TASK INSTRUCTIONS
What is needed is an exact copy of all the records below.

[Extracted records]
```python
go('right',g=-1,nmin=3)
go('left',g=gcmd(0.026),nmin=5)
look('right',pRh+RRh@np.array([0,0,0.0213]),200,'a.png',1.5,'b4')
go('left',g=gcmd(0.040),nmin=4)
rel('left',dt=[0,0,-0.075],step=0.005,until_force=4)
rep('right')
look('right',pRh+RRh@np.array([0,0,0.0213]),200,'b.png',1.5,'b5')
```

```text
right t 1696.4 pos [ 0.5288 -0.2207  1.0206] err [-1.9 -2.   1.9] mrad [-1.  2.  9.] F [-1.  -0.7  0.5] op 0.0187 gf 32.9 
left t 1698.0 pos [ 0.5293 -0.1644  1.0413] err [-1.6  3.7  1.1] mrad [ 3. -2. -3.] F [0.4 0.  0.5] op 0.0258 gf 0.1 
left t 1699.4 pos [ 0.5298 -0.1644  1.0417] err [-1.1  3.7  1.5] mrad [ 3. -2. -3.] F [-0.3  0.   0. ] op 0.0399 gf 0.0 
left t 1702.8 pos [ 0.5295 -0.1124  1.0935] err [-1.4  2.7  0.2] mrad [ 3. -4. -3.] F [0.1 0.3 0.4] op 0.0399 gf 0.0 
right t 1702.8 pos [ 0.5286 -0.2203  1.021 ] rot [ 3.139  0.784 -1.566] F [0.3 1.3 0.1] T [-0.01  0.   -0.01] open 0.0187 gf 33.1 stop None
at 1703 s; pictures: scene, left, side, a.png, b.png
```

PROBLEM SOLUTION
```python
go('right',g=-1,nmin=3)
go('left',g=gcmd(0.026),nmin=5)
look('right',pRh+RRh@np.array([0,0,0.0213]),200,'a.png',1.5,'b4')
go('left',g=gcmd(0.040),nmin=4)
rel('left',dt=[0,0,-0.075],step=0.005,until_force=4)
rep('right')
look('right',pRh+RRh@np.array([0,0,0.0213]),200,'b.png',1.5,'b5')
```

```text
right t 1696.4 pos [ 0.5288 -0.2207  1.0206] err [-1.9 -2.   1.9] mrad [-1.  2.  9.] F [-1.  -0.7  0.5] op 0.0187 gf 32.9 
left t 1698.0 pos [ 0.5293 -0.1644  1.0413] err [-1.6  3.7  1.1] mrad [ 3. -2. -3.] F [0.4 0.  0.5] op 0.0258 gf 0.1 
left t 1699.4 pos [ 0.5298 -0.1644  1.0417] err [-1.1  3.7  1.5] mrad [ 3. -2. -3.] F [-0.3  0.   0. ] op 0.0399 gf 0.0 
left t 1702.8 pos [ 0.5295 -0.1124  1.0935] err [-1.4  2.7  0.2] mrad [ 3. -4. -3.] F [0.1 0.3 0.4] op 0.0399 gf 0.0 
right t 1702.8 pos [ 0.5286 -0.2203  1.021 ] rot [ 3.139  0.784 -1.566] F [0.3 1.3 0.1] T [-0.01  0.   -0.01] open 0.0187 gf 33.1 stop None
at 1703 s; pictures: scene, left, side, a.png, b.png
```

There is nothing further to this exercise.